Gali Girls dimulai pada tahun 2004 sebagai upaya seorang wanita untuk menggantikan pesan provokatif Barbie dan Bratz dengan boneka kontemporer yang mengangkat nilai-nilai tradisional  jual boneka Yahudi seperti kesopanan, kebaikan, amal dan rasa hormat.

"Saya melihat semakin populernya boneka yang menyamakan kewanitaan dengan gadis-gadis melepas pakaian mereka," kata pendiri Gali Girls, Aliza Stein dari Teaneck, N.J.

"Saya pikir, 'Betapa lebih baik jika kita memiliki boneka yang mewakili sesuatu yang positif.' Saya memiliki latar belakang Yahudi, jadi saya mengandalkan itu untuk mengembangkan gagasan itu. "

Setahun setelah meluncurkan produk, dia memutuskan untuk menambahkan garis boneka sejarah.

"Sejarah Yahudi sangat kaya," katanya. "Ada begitu banyak hal yang dapat menciptakan hubungan antara gadis-gadis kontemporer dan warisan mereka, begitu banyak cerita dan era untuk dipilih.
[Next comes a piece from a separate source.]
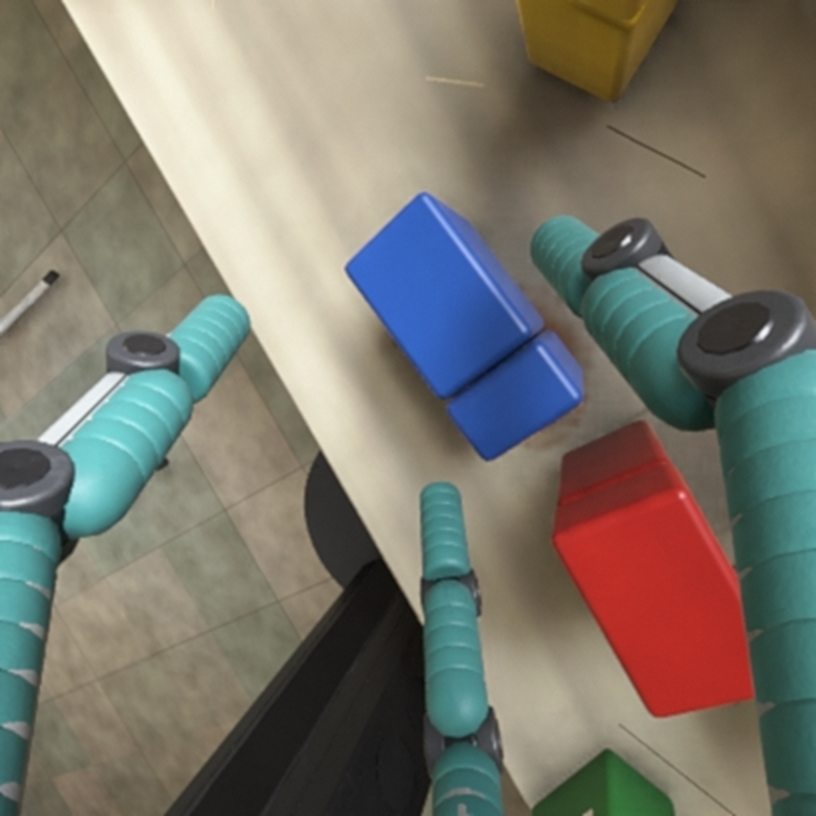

Jadi ini adalah langkah logis berikutnya.

"Tentu saja kami mencatat bahwa itu adalah konsep sukses untuk Gadis Amerika, dan kami pikir formula itu bisa berhasil untuk kami."

Ada tiga boneka sejarah sejauh ini. Masing-masing dilengkapi dengan pakaian periode dan novel tentang kehidupan dan petualangan karakter.

Buku-buku ini ditulis dengan baik oleh Robin K. Levinson, seorang penulis dan jurnalis yang melakukan semua penelitian dan menggunakan kisah-kisah untuk mengungkap bab-bab yang kurang dikenal dari Diaspora Yahudi. Buku-buku diilustrasikan dengan baik oleh Drusilla Kehl.

Tokoh-tokohnya adalah Reyna Li, yang tinggal di komunitas Kaifeng di Israel pada 1175; Shoshana Levy, yang keluarganya terpaksa meninggalkan Brasil dan berakhir pada 1662 Nieuw Amsterdam, di mana ia menjadi bagian dari komunitas Yahudi pertama di Amerika Utara dan berteman  penjahit boneka dengan seorang gadis India Lenape; dan Miriam Bloom, yang melarikan diri dari pogrom Rusia pada tahun 1914 dan mendarat di Pulau Ellis.

Sekarang, di samping boneka-boneka sejarah dan modern yang ditawarkan dengan rambut coklat, pirang atau merah, Gali Girls telah menambahkan model berkulit gelap untuk mewakili gadis-gadis keturunan Sephardic. Ini adalah orang-orang Yahudi yang nenek moyang Spanyol dan Portugisnya diusir dari Spanyol pada akhir tahun 1400-an. Mereka kemudian menetap di seluruh kekaisaran Turki, Balkan, Afrika Utara, Italia, Timur Tengah dan seterusnya.